I have two lists of lists, the sublists represent paths. I want to find all paths.
List<List<E>> pathList1
List<List<E>> pathList2
The naive solution of course:
List<List<E>> result = new ArrayList<List<E>>();
for(List<E> p1 : pathList1) {
for(List<E> p2: pathList2) {
List<E> newList = new ArrayList<E>(p1.size()+p2.size());
newList.addAll(p1);
newList.addAll(p2);
result.add(newList);
}
}
Unrelated theoretical question
I've recently learned about time complexity. So this is a self check, I hope someone can comment if I am correct.

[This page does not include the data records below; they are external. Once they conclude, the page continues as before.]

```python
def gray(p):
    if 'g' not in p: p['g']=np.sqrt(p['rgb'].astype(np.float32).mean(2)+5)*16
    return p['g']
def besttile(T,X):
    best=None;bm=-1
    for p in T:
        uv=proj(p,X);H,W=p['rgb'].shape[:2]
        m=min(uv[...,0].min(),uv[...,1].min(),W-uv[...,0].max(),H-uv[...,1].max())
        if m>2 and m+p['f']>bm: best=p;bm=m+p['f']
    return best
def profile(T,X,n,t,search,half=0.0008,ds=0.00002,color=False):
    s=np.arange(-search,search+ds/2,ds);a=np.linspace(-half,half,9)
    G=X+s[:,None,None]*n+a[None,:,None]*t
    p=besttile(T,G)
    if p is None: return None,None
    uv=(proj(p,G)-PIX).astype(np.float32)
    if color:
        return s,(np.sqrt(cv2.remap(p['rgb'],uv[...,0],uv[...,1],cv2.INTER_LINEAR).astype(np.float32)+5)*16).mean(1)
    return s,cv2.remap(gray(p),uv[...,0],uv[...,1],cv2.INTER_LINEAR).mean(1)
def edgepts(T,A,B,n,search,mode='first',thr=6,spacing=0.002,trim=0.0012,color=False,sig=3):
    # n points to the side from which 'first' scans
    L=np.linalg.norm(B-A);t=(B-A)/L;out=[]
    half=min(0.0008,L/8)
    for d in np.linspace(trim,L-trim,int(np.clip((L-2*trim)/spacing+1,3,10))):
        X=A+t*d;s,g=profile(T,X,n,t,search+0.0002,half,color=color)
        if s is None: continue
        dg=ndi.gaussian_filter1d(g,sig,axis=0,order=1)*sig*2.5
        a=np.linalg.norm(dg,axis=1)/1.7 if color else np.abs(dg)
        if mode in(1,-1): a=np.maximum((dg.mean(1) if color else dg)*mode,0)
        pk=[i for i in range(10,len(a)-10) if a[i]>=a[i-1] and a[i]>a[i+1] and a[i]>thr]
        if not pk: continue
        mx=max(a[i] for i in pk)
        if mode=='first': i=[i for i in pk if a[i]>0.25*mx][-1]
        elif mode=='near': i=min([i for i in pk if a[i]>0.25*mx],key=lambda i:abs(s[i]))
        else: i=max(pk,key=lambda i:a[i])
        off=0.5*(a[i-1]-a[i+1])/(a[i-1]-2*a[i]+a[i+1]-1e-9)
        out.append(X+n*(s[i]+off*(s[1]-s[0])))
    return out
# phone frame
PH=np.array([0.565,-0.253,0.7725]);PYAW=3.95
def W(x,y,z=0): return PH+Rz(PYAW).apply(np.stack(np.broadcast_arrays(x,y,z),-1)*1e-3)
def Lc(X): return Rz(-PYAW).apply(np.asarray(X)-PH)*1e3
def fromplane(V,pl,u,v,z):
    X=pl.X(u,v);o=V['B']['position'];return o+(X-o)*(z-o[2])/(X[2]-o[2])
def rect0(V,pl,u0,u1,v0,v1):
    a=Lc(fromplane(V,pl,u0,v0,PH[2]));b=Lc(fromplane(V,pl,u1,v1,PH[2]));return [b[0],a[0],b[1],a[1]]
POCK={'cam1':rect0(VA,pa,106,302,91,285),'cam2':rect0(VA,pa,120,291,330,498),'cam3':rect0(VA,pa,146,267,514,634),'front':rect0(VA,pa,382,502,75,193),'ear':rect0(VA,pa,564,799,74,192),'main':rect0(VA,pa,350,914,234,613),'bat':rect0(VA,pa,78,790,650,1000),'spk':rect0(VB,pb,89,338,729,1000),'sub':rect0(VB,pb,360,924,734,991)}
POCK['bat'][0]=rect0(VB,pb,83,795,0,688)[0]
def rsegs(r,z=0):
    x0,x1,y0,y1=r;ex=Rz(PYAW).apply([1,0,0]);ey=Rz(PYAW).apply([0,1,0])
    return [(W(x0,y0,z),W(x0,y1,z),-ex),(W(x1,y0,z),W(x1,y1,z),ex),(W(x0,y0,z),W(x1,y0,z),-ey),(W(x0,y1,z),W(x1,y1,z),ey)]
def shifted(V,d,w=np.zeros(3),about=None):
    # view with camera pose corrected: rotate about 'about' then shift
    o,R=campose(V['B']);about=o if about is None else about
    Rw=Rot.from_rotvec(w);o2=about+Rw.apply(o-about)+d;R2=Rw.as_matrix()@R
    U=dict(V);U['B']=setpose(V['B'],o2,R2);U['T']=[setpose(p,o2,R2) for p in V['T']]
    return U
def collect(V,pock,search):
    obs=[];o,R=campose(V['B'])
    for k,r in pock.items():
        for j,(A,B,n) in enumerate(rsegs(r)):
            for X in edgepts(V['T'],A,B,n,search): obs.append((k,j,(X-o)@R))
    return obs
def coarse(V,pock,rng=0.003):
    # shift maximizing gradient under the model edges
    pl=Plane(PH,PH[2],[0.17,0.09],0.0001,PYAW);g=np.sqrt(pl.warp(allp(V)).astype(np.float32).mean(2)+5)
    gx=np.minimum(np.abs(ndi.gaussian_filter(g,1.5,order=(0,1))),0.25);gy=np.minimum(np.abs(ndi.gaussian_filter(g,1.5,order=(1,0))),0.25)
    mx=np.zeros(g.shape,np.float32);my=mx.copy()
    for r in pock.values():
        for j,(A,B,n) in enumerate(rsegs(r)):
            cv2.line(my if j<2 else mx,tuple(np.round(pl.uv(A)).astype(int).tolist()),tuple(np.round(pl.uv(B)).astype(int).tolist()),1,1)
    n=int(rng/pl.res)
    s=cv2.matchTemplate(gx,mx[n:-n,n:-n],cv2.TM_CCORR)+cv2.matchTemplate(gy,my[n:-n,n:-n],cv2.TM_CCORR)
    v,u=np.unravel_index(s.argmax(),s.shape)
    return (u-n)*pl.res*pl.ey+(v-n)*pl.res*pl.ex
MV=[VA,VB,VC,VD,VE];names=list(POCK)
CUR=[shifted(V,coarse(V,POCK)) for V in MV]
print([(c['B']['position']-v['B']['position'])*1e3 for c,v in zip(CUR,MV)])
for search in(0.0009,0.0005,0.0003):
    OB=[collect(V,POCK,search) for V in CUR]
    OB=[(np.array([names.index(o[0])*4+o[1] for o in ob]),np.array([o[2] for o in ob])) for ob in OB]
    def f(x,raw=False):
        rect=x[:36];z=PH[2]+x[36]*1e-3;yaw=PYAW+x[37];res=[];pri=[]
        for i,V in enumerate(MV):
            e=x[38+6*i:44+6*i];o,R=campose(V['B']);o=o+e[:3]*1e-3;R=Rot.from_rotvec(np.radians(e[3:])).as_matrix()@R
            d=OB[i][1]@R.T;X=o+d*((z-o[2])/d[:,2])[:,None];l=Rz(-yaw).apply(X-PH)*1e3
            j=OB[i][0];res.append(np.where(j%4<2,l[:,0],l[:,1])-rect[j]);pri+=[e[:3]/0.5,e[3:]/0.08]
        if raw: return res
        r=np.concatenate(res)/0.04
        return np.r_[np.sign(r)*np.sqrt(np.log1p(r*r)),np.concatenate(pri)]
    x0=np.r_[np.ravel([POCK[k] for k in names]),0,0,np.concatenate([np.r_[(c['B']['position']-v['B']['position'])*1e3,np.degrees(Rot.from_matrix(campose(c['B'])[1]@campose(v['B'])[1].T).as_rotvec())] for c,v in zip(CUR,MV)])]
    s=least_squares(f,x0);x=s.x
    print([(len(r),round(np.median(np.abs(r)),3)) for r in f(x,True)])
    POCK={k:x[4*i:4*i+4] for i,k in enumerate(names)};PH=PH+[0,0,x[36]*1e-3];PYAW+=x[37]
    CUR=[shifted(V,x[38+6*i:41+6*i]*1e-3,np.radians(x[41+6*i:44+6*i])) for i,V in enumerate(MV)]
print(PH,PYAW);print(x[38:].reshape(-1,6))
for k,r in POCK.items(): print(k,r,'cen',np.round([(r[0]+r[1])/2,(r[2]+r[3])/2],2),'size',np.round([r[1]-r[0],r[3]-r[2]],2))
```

Let N = num lists in pathList1
Let M = num lists in pathList2
Let X = average length of path in pathList1
Let Y = average length of path in pathList2
So if asked "What is the complexity of this function?" I would give
~O(NM(X + Y))
I was wondering if there was a faster way to do this?
Maybe a better data structure?
Do it concurrently?
Make some sort of "future" of sorts and return that instead? (Full disclosure, I'm 97% ignorant on futures).
I'm open to clever tricks and unique solutions, or purely practical.
Thanks.
I'm confused by what your goal is exactly.
If you have the following lists of paths "(A,B,C)(D,E)" and "(C,D)(A,B)"
then your current code would return
"(A,B,C,C,D),(D,E,C,D),(A,B,C,A,B),(D,E,A,B)"
Is that what you want? That's not all paths, that's all combinations of paths.
A list of all paths would be
"(A,B,C)(D,E)(C,D)(A,B)"
Which could be performed in simple O(N) time.
Also with Big-O notation we usually aren't concerned about the individual variables, only the overall scale of the problem complexity. It is generally written purely as a function of a single variable, n, which is the number of elements.
But if you want to "multiply" the two lists, each element of one against the other, then its going to be O(n^2) and there's not really any faster way.